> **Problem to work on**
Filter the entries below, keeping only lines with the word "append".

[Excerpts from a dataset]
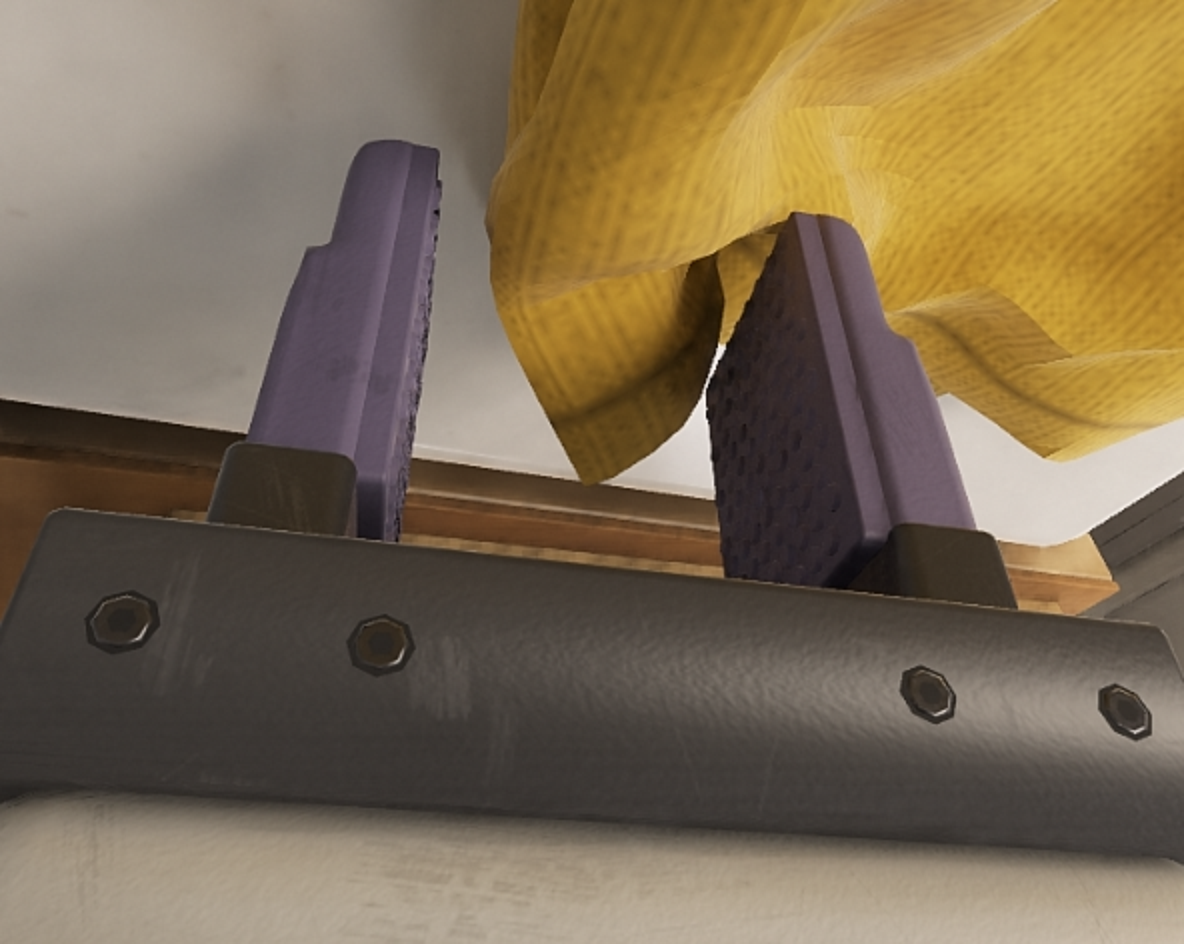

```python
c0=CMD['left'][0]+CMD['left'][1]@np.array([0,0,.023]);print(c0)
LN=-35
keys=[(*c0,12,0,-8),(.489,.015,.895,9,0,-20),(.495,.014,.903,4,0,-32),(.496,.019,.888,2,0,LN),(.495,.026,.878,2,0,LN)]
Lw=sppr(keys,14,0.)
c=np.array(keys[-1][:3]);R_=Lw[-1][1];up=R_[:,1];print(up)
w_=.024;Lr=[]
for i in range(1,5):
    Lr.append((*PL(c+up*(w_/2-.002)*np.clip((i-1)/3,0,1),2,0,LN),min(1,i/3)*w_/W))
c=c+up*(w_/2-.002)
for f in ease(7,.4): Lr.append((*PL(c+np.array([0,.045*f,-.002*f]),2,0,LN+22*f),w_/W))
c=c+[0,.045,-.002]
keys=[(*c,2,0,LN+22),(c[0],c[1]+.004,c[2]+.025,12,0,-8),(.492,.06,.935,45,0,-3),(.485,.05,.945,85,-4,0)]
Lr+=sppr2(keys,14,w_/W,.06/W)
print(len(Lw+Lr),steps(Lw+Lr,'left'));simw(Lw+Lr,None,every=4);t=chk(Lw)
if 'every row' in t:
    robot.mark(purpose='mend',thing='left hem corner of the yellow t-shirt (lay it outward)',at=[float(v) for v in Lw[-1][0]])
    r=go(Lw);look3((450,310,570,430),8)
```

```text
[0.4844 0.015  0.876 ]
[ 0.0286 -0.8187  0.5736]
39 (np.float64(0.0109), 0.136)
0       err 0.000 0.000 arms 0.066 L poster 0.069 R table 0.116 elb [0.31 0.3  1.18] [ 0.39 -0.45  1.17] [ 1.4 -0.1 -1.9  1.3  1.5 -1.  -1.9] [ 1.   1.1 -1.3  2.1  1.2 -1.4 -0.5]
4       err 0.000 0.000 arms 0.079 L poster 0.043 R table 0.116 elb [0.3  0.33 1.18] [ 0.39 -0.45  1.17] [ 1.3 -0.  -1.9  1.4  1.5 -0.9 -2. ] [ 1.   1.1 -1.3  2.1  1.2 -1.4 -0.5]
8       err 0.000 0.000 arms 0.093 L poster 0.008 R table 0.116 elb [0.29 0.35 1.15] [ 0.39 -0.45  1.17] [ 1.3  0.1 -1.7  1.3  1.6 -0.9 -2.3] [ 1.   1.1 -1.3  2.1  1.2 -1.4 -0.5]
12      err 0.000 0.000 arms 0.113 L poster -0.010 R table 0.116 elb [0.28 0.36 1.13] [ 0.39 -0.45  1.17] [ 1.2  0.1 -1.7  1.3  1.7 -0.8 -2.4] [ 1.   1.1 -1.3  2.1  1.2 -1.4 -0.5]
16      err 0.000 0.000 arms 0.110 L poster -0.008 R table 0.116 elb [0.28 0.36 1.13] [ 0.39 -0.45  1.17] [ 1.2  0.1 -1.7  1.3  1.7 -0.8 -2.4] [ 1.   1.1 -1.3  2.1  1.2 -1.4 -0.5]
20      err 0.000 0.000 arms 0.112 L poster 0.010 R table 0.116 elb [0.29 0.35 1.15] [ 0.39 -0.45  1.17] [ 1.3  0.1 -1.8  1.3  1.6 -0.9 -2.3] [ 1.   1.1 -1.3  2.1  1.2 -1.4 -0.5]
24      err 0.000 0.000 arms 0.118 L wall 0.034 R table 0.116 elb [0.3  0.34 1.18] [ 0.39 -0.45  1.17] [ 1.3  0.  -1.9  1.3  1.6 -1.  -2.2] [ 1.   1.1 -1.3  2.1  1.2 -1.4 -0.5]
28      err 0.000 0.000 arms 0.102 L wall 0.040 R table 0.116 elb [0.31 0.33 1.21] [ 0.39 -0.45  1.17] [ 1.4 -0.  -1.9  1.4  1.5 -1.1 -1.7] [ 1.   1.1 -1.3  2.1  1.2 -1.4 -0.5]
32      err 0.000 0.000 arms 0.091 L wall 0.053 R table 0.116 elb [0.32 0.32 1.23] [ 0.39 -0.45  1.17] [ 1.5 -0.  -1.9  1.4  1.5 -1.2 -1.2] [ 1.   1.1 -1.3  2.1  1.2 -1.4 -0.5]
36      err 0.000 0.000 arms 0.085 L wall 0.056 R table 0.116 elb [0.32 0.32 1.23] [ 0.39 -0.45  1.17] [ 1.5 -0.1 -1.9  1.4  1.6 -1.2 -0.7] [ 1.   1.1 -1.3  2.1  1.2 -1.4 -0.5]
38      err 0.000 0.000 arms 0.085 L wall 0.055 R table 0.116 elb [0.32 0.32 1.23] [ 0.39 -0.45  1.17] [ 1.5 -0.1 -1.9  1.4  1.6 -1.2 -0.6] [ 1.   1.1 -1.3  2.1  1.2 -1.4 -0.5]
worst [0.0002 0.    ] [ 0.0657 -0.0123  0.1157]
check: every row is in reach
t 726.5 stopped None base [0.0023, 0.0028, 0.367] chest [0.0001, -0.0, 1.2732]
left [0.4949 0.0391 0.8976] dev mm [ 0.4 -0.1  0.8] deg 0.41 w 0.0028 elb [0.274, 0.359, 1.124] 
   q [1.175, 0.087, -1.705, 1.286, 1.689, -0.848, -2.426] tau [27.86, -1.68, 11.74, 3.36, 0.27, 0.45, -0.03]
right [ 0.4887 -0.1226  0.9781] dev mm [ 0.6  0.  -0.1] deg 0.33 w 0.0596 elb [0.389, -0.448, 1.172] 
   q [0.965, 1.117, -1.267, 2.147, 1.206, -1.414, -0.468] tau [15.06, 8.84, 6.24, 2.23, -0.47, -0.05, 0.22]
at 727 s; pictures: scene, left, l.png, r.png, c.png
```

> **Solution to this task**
    Lr.append((*PL(c+up*(w_/2-.002)*np.clip((i-1)/3,0,1),2,0,LN),min(1,i/3)*w_/W))
for f in ease(7,.4): Lr.append((*PL(c+np.array([0,.045*f,-.002*f]),2,0,LN+22*f),w_/W))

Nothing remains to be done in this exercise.